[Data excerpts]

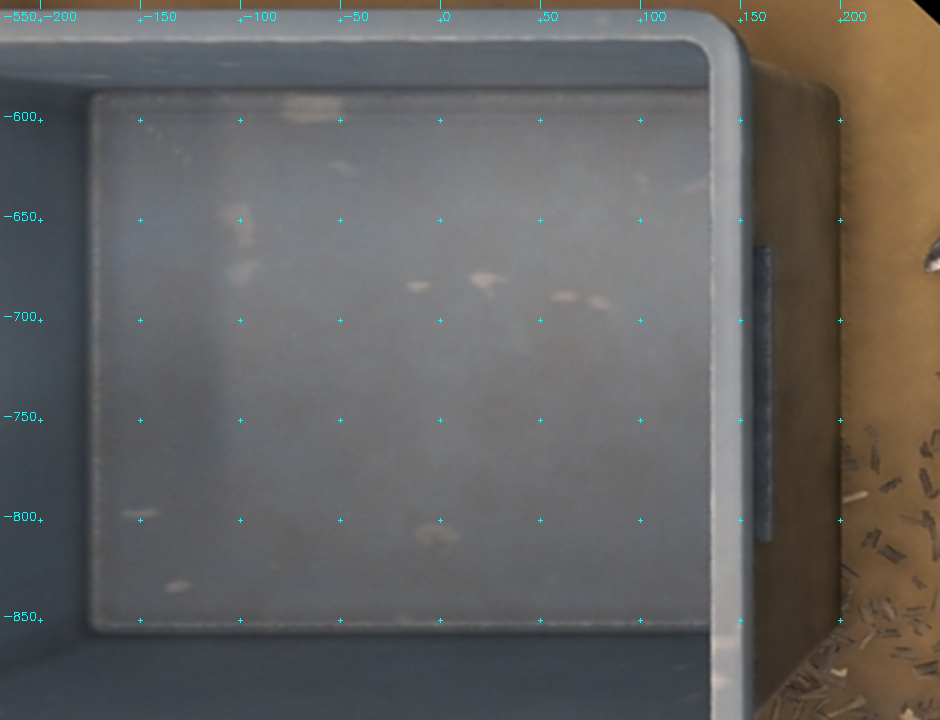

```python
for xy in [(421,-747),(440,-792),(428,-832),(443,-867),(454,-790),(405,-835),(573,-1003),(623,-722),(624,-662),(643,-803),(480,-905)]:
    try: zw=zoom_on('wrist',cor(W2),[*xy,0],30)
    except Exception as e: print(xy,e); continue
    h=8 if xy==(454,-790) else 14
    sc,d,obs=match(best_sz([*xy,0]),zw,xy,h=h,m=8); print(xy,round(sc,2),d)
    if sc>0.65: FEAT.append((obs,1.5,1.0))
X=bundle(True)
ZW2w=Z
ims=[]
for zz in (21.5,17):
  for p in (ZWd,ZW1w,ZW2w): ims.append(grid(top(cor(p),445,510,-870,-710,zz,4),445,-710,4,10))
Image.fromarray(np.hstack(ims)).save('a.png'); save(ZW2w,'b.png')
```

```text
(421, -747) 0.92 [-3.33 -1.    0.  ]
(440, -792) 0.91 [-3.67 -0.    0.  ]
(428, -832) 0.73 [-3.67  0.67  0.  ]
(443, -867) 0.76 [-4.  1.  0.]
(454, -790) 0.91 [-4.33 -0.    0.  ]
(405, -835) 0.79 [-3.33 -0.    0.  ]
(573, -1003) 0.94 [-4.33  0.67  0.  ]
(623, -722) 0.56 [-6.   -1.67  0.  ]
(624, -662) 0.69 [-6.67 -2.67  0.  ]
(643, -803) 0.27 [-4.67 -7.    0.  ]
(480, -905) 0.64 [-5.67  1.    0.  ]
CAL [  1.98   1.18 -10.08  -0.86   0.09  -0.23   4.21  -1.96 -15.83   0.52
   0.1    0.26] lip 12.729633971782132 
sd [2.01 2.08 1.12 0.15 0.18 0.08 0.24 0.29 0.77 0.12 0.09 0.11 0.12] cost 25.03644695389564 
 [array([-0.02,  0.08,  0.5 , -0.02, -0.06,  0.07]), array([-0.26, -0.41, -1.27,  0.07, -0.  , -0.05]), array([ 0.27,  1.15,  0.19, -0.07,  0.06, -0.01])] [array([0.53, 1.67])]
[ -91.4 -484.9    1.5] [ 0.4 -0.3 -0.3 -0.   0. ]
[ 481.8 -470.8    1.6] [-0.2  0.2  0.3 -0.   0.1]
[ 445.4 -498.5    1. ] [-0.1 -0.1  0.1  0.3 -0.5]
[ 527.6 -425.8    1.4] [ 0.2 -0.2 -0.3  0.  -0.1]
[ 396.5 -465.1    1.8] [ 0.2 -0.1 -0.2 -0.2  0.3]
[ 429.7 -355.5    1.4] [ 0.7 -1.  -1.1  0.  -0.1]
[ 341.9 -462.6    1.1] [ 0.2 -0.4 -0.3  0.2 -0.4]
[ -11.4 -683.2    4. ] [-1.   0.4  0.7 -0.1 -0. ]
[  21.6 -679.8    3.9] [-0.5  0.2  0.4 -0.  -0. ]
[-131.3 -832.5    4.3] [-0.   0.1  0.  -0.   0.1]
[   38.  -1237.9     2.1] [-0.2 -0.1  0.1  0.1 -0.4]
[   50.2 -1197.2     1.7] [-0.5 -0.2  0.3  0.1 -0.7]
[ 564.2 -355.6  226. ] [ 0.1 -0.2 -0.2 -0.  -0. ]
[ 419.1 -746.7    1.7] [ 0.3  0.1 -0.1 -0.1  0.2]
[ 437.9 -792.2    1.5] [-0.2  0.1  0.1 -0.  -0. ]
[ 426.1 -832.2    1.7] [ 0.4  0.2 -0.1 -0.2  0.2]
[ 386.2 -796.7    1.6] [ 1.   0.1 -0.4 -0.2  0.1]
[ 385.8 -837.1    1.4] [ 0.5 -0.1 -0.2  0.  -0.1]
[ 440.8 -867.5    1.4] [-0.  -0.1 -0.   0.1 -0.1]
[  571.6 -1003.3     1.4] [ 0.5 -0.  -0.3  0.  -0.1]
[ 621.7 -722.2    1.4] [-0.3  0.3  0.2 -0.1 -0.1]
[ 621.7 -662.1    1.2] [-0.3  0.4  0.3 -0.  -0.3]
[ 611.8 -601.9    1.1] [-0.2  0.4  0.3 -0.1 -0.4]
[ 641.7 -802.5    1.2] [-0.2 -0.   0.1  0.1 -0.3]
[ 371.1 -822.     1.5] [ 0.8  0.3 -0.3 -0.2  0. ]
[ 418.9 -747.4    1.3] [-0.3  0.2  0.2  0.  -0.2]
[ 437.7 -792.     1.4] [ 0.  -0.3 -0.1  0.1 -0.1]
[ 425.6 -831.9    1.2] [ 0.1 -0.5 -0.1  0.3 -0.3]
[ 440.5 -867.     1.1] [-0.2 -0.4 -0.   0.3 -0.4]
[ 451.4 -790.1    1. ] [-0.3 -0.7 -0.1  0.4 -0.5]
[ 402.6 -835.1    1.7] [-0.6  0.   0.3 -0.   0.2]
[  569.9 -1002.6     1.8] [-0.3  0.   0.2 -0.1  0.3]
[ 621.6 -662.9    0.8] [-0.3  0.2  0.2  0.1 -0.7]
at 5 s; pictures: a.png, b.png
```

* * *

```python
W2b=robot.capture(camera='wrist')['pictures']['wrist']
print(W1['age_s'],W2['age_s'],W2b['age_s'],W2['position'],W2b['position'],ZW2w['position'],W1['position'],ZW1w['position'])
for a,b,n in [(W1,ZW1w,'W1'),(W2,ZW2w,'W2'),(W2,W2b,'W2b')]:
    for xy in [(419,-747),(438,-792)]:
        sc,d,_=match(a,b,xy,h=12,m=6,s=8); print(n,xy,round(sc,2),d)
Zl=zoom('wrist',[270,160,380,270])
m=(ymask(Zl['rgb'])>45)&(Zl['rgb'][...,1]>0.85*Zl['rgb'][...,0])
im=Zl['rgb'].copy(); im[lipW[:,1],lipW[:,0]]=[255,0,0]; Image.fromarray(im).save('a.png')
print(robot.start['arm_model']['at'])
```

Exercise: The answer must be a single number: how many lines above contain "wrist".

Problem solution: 3